In his recent blog posting, "Tenets of Transparency", Eric Sink says that if independent software vendors (ISVs) aren't willing to trust their customers, they won't have any. When customers buy software from you, they trust that:
your product will work on their machines;
you will help them if they have problems;
you will continue to improve the product;
you will provide them with a reasonable and fairly-priced way of getting those improved versions;
you are not going out of business anytime soon.
So, they have to trust you; Eric's question is, how do you show that you trust them in return? His answers are:
Have a corporate weblog, so that customers can keep track of what's really going on.
Offer web-based discussion forums, so that they can talk to you, and to each other.
Don't hide your product's problems.
Don't annoy honest people with measures designed to block the dishonest few.
Offer a painless demo download.
Offer a money-back guarantee.
Share a little about your financial standing.
Talk about your future plans.
I'm not an ISV, but I am involved with some open source projects, and university courses, so how do they measure up on this scale? Most open source projects now have a weblog of some kind, and they've always had discussion forums; their problems are out in the open, they don't include anti-piracy and licensing cruft, and the "demo" is the product itself.
But what about the money-back guarantee? As many people have observed, "free" software is only free if you think your time is worth nothing; you can easily waste hours or days trying to install, configure, and debug an open source package, and if you do, no one will give you that time back. As for Eric's last two points, they're mostly about giving people confidence that you'll still be around next month or next year, so they won't have to throw away what they've done and start over with some other package. Open source falls down here---except for very large projects (like Apache and Python), there's a very real risk that people will lose interest, have to go earn a living, or squabble, all of which can lead to the project suddenly being dead in the water. Take Groovy, for example: twelve months ago, it was the Next Big Thing in Java, but now---well, there's still a pulse, but I don't think anyone's expecting it to ever ship anything useful.
What about university courses? It may seem odd to compare them to commercial software, but I think it's helpful to think of courses as products, which are "bought" when students enrol in them. Most courses don't yet have a weblog, although Trac automatically generates one for my students' CSC49X projects, and I'll use one for course announcements the next time I teach a regular classroom course. Web-based discussion forums? Sure, we've all got those. Hiding the product's problems? Well, students usually find problems (errors in notes, ambiguities in assignments) before profs do, and they're encouraged to post their findings.
How about not annoying honest people for the sake of preventing dishonesty? I think this is one of the places where courses have to be measured differently from products. As instructors, our goal is to educate, but we're also responsible for assessing students; we can only do that fairly if plagiarism and cheating are i, even if it means making honest students' lives a little more difficult.
Offering a demo doesn't really apply (unless you count keeping last term's notes on-line, so that students can see what they're getting themselves into).

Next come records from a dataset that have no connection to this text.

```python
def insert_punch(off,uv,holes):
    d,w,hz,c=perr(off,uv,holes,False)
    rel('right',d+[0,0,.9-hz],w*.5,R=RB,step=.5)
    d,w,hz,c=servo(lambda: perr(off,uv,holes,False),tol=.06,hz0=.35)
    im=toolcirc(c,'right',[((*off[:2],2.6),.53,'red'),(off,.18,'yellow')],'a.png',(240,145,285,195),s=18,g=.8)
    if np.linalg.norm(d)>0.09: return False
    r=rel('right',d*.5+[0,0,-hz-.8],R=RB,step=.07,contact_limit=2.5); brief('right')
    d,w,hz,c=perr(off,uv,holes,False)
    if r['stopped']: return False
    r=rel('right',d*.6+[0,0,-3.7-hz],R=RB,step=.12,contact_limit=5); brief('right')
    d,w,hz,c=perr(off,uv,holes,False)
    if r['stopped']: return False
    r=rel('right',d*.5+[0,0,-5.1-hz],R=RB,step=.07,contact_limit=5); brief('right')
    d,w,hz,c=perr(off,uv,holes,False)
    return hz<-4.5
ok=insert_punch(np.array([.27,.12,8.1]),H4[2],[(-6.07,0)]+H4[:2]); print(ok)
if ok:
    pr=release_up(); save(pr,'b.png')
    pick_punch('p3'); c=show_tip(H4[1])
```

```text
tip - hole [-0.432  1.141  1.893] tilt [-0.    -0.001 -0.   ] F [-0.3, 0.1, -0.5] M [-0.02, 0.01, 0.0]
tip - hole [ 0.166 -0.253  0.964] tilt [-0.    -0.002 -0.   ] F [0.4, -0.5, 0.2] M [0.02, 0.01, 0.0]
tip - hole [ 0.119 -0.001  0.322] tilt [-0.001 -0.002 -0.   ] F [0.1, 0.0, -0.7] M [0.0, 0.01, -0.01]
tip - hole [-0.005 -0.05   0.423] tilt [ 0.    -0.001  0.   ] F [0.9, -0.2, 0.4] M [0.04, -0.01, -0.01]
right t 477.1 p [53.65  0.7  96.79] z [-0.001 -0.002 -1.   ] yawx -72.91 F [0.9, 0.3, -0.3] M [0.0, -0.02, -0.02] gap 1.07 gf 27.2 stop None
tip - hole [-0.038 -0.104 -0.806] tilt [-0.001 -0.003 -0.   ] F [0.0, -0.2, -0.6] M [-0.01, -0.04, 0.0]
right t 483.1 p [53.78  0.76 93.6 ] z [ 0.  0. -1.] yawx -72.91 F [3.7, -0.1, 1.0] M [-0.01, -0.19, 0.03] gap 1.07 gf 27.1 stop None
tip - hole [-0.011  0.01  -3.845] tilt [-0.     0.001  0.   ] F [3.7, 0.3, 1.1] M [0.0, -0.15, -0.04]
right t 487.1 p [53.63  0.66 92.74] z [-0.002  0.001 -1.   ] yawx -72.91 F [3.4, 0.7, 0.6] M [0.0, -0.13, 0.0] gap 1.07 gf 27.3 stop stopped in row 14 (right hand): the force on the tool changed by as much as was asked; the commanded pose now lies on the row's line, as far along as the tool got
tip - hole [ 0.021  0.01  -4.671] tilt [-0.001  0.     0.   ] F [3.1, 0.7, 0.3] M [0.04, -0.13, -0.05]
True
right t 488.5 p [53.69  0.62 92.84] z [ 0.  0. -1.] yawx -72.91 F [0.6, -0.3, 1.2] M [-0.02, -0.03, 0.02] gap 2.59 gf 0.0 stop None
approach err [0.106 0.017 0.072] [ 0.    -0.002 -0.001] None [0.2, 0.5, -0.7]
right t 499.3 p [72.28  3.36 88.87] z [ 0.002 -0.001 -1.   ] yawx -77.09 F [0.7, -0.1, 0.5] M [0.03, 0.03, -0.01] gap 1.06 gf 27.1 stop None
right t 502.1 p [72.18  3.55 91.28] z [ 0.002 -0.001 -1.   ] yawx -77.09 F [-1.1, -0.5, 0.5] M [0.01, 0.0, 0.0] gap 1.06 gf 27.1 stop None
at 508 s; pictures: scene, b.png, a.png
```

Offering a money-back guarantee is an interesting idea: when I was a student, I thought universities should let each graduating class vote on what their worst course had been, and refund their tuition for it. Now that I'm an instructor, I can see a lot wrong with that idea... ;-)
Financial standing? I don't think it applies (although the next time I run a course, I'm going to keep track of how long it takes me to write lectures and create exercises, and post that on the course web site). Finally, I think it makes a lot of sense for instructors to talk about future plans, i.e., to tell students how the material they're learning fits into what they're going to do next term, next year, or after they graduate.